Quick Summary
- Pershing Square, led by Bill Ackman, has submitted a non-binding $64 billion merger proposal to acquire Universal Music Group through its SPARC Holdings entity.
- The proposal prices UMG shares at €30.40 each — representing a substantial 78% premium over the previous closing price of €17.10.
- Shares of UMG surged approximately 13% following the announcement; major stakeholder Bollore Group climbed roughly 6%.
- Under the plan, the combined company would operate as “Nevada Corporation” and trade on the New York Stock Exchange.
- The transaction would install Michael Ovitz, ex-Disney president, as chairman of the UMG board.
Bill Ackman’s investment firm Pershing Square has unveiled a substantial $64 billion acquisition proposal for Universal Music Group, seeking to combine the Amsterdam-traded music powerhouse with its SPARC Holdings special purpose vehicle in a transaction designed to establish a Wall Street presence for UMG.

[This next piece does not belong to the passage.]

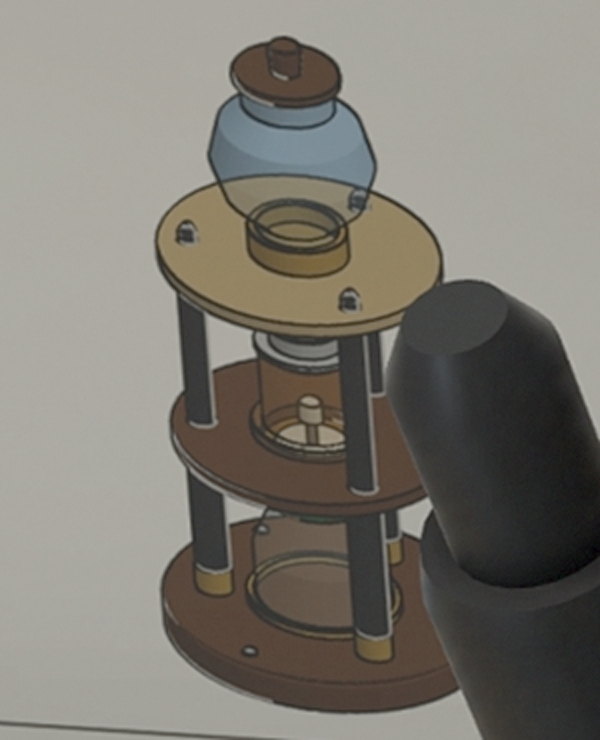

The combined cash-and-equity proposal prices each UMG share at €30.40 — marking a striking 78% premium compared to the stock’s most recent closing price of €17.10. Following the announcement, UMG shares climbed approximately 13% during early Tuesday market activity. Meanwhile, Bollore Group, which holds UMG’s largest ownership stake, experienced a stock increase of about 6%.
Universal Music Group has not yet issued a statement regarding the proposal.
The offer remains non-binding at this stage. According to the deal structure, current UMG shareholders would collect €9.4 billion in cash compensation alongside 0.77 shares of the newly formed Nevada Corporation for each UMG share they currently own.
Pershing intends to secure the cash component through capital from SPARC’s rights holders, leveraged debt financing, and revenue generated from liquidating its ownership position in Spotify.
The resulting merged company — operating under the Nevada Corporation name — would secure a listing on the New York Stock Exchange, delivering the American market presence that Ackman has consistently advocated for.
Ackman’s Rationale Behind the Acquisition
In correspondence directed to UMG’s board of directors, Ackman praised management for their “excellent” stewardship of the company’s operations. However, he highlighted the disappointing stock performance following UMG’s 2021 Amsterdam debut as the central challenge requiring attention.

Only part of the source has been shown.